Maureen Doallas is one of our regular contributors to the Tweetspeak Poetry-sponsored poetry jams on Twitter. She writes beautiful words, and not just poetry. She blogs at Writing Without Paper, where she covers poetry, art and culture in general – and covers them comprehensively and with great depth and insight.

Below are two of Maureen’s poems. One was written for her brother, Patrick William Doallas, who died of cancer on May 5, 2009. This poem was read at his funeral mass. The other was written as a “place” or “address” poem for a recent Random Act of Poetry challenge at the High Callings Blogs, but it is actually an elegy for her father.

For National Poetry Month, two beautiful poems by Maureen Doallas.

Reunions: Brother, May 5, 2009

I won’t know the details
to play back your timeline.

Not the hour of death. Maybe not the place.
Certainly not the words you couldn’t say.

You won’t be buried on a hill
where water runs down, not into, hallowed ground.

Rules binding grief are for the living
not the dead.

I won’t be able to find you
in the oldest part of the cemetery
since the Civil War.

Your wife won’t get a folded flag.
We won’t hear Taps
or the snap-to volleys of 21-gun salutes.

You won’t have a headstone
remarking the deaths of the brother and sister
none of us knew.

You won’t lie next to Audie Murphy.

The battle you fought won’t be documented.
You didn’t die because of wounds
suffered in military action.

Your full name won’t go on a v-shaped wall
where widows rub paper on reflective stone,
daughters tell of beaus, and sons just want to forget.

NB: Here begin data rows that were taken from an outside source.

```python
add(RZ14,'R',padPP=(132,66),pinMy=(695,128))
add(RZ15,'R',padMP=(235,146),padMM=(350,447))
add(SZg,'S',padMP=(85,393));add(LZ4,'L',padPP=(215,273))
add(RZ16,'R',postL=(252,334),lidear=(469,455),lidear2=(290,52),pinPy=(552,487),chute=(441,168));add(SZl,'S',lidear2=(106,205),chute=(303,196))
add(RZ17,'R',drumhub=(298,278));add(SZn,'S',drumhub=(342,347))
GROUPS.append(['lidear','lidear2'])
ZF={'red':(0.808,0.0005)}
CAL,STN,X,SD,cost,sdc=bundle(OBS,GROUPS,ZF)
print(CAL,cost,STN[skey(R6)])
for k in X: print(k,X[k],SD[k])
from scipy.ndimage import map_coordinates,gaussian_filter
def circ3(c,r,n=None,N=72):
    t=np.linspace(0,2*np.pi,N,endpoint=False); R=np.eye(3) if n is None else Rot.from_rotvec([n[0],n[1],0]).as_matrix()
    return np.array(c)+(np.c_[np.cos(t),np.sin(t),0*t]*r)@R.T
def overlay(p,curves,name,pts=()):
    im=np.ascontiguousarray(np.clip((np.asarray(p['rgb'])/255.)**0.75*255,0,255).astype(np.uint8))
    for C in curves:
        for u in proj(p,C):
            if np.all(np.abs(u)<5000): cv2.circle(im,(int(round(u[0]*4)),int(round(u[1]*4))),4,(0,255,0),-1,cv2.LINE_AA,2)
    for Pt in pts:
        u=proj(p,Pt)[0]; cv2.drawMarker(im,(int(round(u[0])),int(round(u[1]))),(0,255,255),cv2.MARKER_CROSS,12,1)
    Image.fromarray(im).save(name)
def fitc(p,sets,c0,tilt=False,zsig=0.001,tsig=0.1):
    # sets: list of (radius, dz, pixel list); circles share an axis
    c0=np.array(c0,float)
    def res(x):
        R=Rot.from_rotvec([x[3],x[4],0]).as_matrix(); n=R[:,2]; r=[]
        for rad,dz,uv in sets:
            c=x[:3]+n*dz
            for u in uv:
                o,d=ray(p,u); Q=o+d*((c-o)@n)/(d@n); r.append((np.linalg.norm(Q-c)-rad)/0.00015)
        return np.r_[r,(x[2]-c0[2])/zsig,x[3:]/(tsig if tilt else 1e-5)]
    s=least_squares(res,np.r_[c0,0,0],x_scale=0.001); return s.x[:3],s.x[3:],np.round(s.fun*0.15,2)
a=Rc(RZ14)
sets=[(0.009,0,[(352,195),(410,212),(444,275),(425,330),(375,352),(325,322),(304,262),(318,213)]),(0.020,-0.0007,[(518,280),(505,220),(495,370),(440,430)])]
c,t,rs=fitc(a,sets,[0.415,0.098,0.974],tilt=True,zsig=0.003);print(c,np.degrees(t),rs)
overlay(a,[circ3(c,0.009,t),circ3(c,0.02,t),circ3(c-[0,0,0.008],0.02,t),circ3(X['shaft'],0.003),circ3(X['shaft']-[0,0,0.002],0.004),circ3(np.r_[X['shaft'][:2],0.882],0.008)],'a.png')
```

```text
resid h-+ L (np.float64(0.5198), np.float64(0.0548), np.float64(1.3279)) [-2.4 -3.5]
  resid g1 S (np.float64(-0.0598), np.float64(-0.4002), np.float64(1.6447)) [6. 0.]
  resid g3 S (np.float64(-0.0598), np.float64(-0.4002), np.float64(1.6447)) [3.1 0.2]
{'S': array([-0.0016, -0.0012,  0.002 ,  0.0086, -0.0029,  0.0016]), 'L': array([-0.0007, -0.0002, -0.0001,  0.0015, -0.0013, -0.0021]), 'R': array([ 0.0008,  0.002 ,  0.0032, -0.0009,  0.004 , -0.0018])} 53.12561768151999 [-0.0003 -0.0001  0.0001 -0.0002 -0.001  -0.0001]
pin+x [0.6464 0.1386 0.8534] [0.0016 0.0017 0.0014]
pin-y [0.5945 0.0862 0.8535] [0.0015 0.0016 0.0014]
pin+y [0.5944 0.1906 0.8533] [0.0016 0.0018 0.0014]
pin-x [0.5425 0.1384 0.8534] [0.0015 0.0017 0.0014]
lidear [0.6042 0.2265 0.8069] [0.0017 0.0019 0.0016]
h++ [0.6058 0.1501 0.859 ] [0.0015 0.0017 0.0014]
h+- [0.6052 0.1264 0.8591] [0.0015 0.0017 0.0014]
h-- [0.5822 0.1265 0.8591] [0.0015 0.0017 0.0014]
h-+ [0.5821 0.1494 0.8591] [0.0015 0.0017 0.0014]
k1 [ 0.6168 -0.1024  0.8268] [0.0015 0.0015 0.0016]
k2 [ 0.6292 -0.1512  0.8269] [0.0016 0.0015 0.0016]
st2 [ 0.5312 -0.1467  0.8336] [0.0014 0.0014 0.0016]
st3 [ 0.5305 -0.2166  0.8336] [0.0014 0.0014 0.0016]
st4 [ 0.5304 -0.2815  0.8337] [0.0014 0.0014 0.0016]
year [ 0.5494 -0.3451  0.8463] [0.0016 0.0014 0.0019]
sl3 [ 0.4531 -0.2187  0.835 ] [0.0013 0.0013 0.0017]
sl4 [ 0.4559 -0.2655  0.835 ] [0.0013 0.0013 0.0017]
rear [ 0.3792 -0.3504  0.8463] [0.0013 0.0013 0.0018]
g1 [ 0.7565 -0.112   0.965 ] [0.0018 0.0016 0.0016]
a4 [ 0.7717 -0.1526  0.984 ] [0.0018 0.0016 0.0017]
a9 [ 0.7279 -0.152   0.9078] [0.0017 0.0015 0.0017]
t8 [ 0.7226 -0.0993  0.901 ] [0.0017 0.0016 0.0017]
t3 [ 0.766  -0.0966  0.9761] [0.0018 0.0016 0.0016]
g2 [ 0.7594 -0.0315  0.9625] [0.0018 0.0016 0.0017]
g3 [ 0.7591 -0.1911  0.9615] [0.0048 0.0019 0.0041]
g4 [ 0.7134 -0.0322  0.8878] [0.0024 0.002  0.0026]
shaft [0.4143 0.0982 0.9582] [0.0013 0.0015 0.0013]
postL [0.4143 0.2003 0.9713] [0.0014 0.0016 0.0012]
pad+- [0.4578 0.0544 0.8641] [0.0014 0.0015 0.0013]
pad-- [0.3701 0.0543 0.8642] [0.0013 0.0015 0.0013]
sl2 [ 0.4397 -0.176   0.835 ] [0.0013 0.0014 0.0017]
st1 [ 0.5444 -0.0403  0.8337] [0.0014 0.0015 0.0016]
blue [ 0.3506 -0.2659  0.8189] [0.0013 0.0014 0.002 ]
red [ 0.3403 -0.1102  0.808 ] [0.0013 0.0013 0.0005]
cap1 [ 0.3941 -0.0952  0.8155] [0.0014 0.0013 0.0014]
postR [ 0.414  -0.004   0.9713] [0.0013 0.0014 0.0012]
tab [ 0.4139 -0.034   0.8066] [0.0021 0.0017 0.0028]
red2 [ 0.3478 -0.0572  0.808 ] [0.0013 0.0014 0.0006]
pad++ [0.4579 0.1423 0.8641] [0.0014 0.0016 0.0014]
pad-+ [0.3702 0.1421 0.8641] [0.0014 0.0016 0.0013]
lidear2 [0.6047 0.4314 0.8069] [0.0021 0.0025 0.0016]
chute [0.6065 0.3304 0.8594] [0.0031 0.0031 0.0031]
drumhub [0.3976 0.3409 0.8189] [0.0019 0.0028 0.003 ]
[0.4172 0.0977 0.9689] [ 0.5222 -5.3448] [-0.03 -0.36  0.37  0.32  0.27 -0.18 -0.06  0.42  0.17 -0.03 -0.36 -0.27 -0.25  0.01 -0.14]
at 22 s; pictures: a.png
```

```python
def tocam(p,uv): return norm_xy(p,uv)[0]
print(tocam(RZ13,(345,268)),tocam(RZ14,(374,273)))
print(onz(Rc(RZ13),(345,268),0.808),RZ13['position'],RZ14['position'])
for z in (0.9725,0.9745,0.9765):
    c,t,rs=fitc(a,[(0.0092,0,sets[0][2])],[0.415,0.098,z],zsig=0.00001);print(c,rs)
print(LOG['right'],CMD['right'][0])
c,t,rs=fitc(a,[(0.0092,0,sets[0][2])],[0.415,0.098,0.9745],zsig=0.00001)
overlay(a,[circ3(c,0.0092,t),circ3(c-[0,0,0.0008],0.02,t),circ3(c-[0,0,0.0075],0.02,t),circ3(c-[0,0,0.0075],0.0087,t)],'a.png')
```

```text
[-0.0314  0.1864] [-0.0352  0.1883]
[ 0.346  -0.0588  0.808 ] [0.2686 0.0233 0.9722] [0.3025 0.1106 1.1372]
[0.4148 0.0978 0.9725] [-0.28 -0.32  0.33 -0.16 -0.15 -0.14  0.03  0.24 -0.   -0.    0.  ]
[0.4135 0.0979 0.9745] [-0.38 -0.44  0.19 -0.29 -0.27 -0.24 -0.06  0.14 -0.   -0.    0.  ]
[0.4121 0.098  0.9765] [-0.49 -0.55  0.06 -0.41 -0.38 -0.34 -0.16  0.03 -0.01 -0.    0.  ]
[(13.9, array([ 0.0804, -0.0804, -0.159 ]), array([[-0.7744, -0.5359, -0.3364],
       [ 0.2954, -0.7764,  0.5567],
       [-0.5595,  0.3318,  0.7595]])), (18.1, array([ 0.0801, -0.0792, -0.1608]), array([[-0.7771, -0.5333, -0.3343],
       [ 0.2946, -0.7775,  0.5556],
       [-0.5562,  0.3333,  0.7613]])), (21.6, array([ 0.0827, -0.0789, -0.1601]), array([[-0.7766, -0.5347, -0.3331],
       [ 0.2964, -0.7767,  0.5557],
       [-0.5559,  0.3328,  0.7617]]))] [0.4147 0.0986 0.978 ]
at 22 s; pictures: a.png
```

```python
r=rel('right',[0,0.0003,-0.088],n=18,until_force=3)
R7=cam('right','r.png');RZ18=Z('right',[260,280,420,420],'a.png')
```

You were 4F when your brother,
two years older, was crashing APCs
and dodging agent orange.

You were nobody prominent: Not an explorer
or a president. Not a general or an admiral.
Not a Supreme Court justice. Not a literary
or medical figure. Not a minority.
And never a famous woman.

You were nobody found deserving of honors.

You are just somebody I love.

© Maureen E. Doallas. All Rights Reserved. Used with permission.

Reunions: Father July 18, 1990

Scene 1: 2909 North Nottingham Street

The clock set at 4:15 p.m.
Before 4:30 I lost you
in a chiming of ever-closer sirens.

From you to phone to glass door I
watched for that blur of red
— rose-deep, a harder color than I want to remember —
screaming to come clear.

Help in a red and white wagon pushing
for last tries before unlasting breaths.

The pulse punishes the memory, the adrenaline
maxing out when you need it most.

The noise was a pain.
Everywhere for seven minutes before
then suddenly here where it had to be.

My hands to my ears,
automatic-like, did no one any good.

I didn’t expect the rescue in front of me to go bad.

I didn’t want to be in control

Of a 63-year-old woman panicking
and my not-yet two-year-old urging,
Grandpa get up! Grandpa get up!

This is the part
of the parts I never reacted to:

How a half-dozen volunteers arrived
in less than eight minutes

How they rolled up a corner
of the antique Persian carpet

How they pulled you
from the bathroom where you collapsed
to the place we call the living room

Where they used mouth-to-mouth
— so much better were they than I —
and shot you up to trick your heart into rising again

How they couldn’t wait
to stash the detritus of their care

How I couldn’t wipe away the sticky pool of cells
absorbing our newly refinished floor

How it was over
and then just began

A neighbor I had not let in
saying, Go. Don’t give it any mind.
I’ll take care of it. And the baby.

(Did I forget about the baby?)

Scene 2: 1701 North George Mason Drive

I, in front with the driver,
you, Dad, in back,
an EMT still doing his best
to keep your beat to the beat.

In Emergency, before I quit
telling them I couldn’t sign any papers,
you, alone in some cubicle with a doctor
making decisions of his own, were already gone.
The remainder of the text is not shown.